Under Myden Energy Consulting, PLLC, Dennis advises clients on the "right-fit" technology to provide key data and information which result in actionable recommendations for appropriate implementation timing and methods, and assists in deployment, data management, information extraction and interpretation. He has completed consulting projects for more than 20 industry clients, including onshore unconventional gas and oil, deep-water dry tree and subsea wells/fields, and has developed and taught multiple fit-for-purpose short courses. Additionally, he has provided well logging/MWD vendor selection, job planning, and operational supervision for Midland Basin and Delaware Basin (Texas) unconventional field development.

Affiliations and Accreditation

PhD The University of Texas at Austin - Petroleum Engineering

BS Ashland University - Physics and Mathematics

Courses Taught

N472: Reservoir Surveillance Technology and Impact on Completion Design in Horizontal Wells

N473: In-Well Fiber-Optic Sensing (2-Day)

N481: In-Well Fiber Optic Sensing (1-Day)

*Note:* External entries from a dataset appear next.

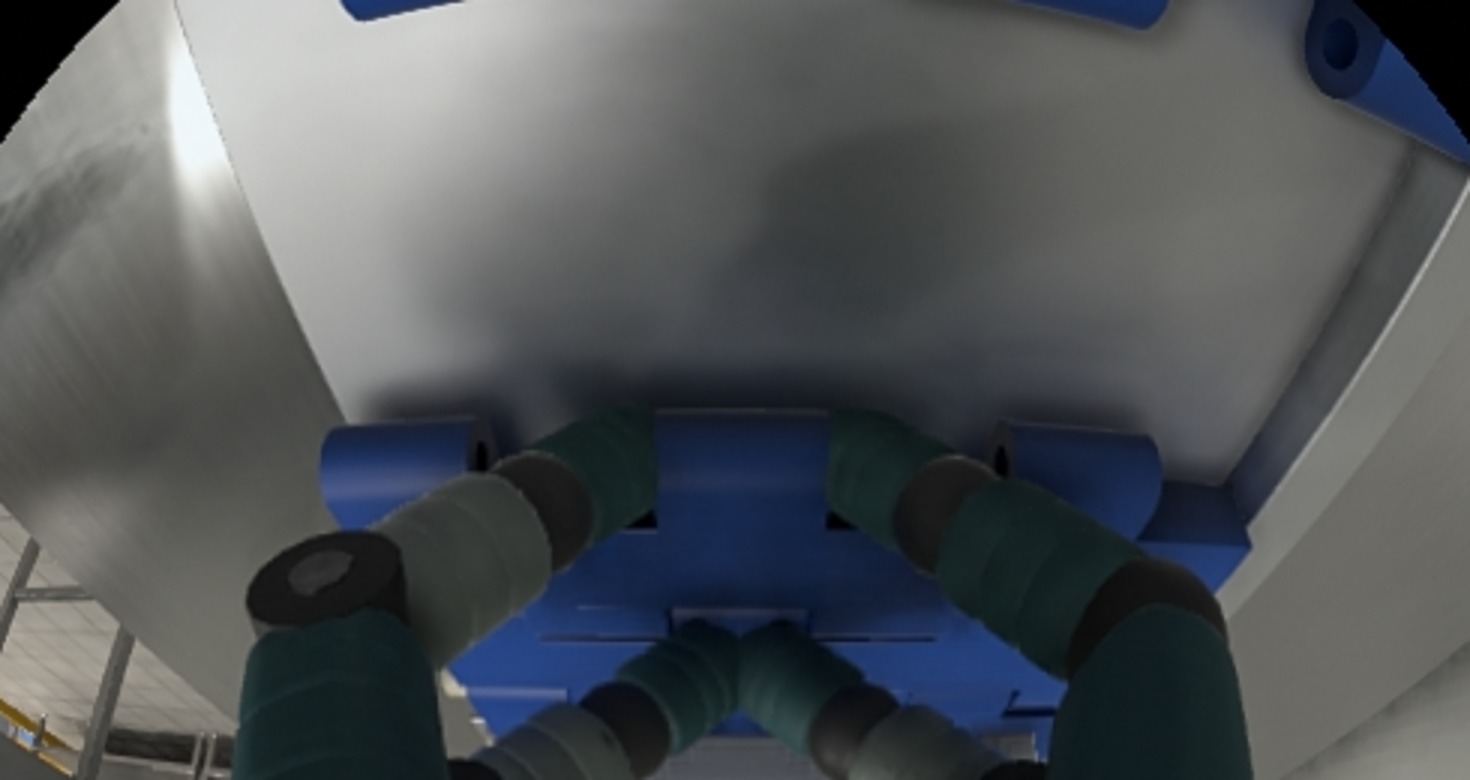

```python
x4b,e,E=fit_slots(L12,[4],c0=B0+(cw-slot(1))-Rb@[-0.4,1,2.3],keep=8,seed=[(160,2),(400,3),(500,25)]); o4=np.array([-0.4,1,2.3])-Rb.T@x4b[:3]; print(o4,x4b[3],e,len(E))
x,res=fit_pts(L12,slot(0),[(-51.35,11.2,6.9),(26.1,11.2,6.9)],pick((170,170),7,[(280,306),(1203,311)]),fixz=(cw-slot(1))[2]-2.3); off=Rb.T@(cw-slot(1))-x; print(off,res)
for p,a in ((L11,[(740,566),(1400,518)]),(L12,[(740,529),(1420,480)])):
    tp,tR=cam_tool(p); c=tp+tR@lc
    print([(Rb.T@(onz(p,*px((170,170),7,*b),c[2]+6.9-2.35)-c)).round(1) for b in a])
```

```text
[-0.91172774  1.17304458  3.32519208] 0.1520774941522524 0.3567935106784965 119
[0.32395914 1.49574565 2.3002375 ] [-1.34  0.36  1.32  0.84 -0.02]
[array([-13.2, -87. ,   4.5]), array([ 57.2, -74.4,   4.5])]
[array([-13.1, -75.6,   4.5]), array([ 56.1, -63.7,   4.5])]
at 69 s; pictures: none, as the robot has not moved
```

CEU: 0.7 Continuing Education Units
PDH: 7 Professional Development Hours
Certificate: Certificate Issued Upon Completion
RPS is accredited by the International Association for Continuing Education and Training (IACET) and is authorized to issue the IACET CEU. We comply with the ANSI/IACET Standard, which is recognised internationally as a standard of excellence in instructional practices.
We issue a Certificate of Attendance which verifies the number of training hours attended. Our courses are generally accepted by most professional licensing boards/associations towards continuing education credits. Please check with your licensing board to determine if the courses and certificate of attendance meet their specific criteria.